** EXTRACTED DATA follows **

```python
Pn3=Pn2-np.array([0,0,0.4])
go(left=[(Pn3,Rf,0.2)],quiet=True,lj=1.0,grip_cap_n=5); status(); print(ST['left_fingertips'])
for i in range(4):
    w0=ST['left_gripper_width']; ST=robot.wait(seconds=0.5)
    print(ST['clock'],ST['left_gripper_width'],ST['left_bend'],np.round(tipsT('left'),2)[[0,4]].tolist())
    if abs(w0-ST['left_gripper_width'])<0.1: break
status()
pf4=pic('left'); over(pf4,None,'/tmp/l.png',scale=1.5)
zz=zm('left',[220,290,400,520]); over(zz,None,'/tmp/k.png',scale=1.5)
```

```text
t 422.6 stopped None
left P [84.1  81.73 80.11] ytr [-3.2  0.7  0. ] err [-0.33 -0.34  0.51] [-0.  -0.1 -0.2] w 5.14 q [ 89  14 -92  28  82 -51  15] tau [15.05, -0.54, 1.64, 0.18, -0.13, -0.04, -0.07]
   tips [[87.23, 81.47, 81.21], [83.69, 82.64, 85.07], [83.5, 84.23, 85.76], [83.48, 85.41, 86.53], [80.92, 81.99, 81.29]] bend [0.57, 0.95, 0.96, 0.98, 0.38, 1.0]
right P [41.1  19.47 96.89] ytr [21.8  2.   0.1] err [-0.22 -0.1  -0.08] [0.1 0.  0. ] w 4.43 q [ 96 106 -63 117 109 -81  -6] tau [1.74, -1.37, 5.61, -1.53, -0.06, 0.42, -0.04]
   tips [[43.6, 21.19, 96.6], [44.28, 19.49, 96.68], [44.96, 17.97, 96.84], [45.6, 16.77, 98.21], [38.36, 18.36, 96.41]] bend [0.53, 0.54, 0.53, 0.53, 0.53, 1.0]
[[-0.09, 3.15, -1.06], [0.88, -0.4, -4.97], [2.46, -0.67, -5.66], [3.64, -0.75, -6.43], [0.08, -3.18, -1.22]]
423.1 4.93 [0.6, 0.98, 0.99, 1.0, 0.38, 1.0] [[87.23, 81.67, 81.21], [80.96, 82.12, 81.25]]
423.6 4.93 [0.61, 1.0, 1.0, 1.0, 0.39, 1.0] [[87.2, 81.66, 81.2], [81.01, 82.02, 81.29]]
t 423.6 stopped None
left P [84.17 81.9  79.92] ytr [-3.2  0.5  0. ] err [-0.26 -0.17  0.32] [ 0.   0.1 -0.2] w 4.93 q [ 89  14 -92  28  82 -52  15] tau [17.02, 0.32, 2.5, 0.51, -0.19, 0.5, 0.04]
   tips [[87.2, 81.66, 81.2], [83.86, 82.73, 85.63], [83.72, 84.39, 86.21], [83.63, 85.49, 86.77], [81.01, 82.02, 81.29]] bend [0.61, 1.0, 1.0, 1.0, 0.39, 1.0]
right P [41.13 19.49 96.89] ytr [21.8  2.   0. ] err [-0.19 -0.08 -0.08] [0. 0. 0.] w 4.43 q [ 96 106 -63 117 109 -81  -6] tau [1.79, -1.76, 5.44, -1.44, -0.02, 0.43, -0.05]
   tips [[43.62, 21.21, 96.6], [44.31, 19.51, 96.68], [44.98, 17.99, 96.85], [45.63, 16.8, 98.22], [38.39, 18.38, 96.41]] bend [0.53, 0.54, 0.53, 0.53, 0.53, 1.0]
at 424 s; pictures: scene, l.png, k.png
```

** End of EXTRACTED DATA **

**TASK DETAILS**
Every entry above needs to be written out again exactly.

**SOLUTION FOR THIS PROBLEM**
```python
Pn3=Pn2-np.array([0,0,0.4])
go(left=[(Pn3,Rf,0.2)],quiet=True,lj=1.0,grip_cap_n=5); status(); print(ST['left_fingertips'])
for i in range(4):
    w0=ST['left_gripper_width']; ST=robot.wait(seconds=0.5)
    print(ST['clock'],ST['left_gripper_width'],ST['left_bend'],np.round(tipsT('left'),2)[[0,4]].tolist())
    if abs(w0-ST['left_gripper_width'])<0.1: break
status()
pf4=pic('left'); over(pf4,None,'/tmp/l.png',scale=1.5)
zz=zm('left',[220,290,400,520]); over(zz,None,'/tmp/k.png',scale=1.5)
```

```text
t 422.6 stopped None
left P [84.1  81.73 80.11] ytr [-3.2  0.7  0. ] err [-0.33 -0.34  0.51] [-0.  -0.1 -0.2] w 5.14 q [ 89  14 -92  28  82 -51  15] tau [15.05, -0.54, 1.64, 0.18, -0.13, -0.04, -0.07]
   tips [[87.23, 81.47, 81.21], [83.69, 82.64, 85.07], [83.5, 84.23, 85.76], [83.48, 85.41, 86.53], [80.92, 81.99, 81.29]] bend [0.57, 0.95, 0.96, 0.98, 0.38, 1.0]
right P [41.1  19.47 96.89] ytr [21.8  2.   0.1] err [-0.22 -0.1  -0.08] [0.1 0.  0. ] w 4.43 q [ 96 106 -63 117 109 -81  -6] tau [1.74, -1.37, 5.61, -1.53, -0.06, 0.42, -0.04]
   tips [[43.6, 21.19, 96.6], [44.28, 19.49, 96.68], [44.96, 17.97, 96.84], [45.6, 16.77, 98.21], [38.36, 18.36, 96.41]] bend [0.53, 0.54, 0.53, 0.53, 0.53, 1.0]
[[-0.09, 3.15, -1.06], [0.88, -0.4, -4.97], [2.46, -0.67, -5.66], [3.64, -0.75, -6.43], [0.08, -3.18, -1.22]]
423.1 4.93 [0.6, 0.98, 0.99, 1.0, 0.38, 1.0] [[87.23, 81.67, 81.21], [80.96, 82.12, 81.25]]
423.6 4.93 [0.61, 1.0, 1.0, 1.0, 0.39, 1.0] [[87.2, 81.66, 81.2], [81.01, 82.02, 81.29]]
t 423.6 stopped None
left P [84.17 81.9  79.92] ytr [-3.2  0.5  0. ] err [-0.26 -0.17  0.32] [ 0.   0.1 -0.2] w 4.93 q [ 89  14 -92  28  82 -52  15] tau [17.02, 0.32, 2.5, 0.51, -0.19, 0.5, 0.04]
   tips [[87.2, 81.66, 81.2], [83.86, 82.73, 85.63], [83.72, 84.39, 86.21], [83.63, 85.49, 86.77], [81.01, 82.02, 81.29]] bend [0.61, 1.0, 1.0, 1.0, 0.39, 1.0]
right P [41.13 19.49 96.89] ytr [21.8  2.   0. ] err [-0.19 -0.08 -0.08] [0. 0. 0.] w 4.43 q [ 96 106 -63 117 109 -81  -6] tau [1.79, -1.76, 5.44, -1.44, -0.02, 0.43, -0.05]
   tips [[43.62, 21.21, 96.6], [44.31, 19.51, 96.68], [44.98, 17.99, 96.85], [45.63, 16.8, 98.22], [38.39, 18.38, 96.41]] bend [0.53, 0.54, 0.53, 0.53, 0.53, 1.0]
at 424 s; pictures: scene, l.png, k.png
```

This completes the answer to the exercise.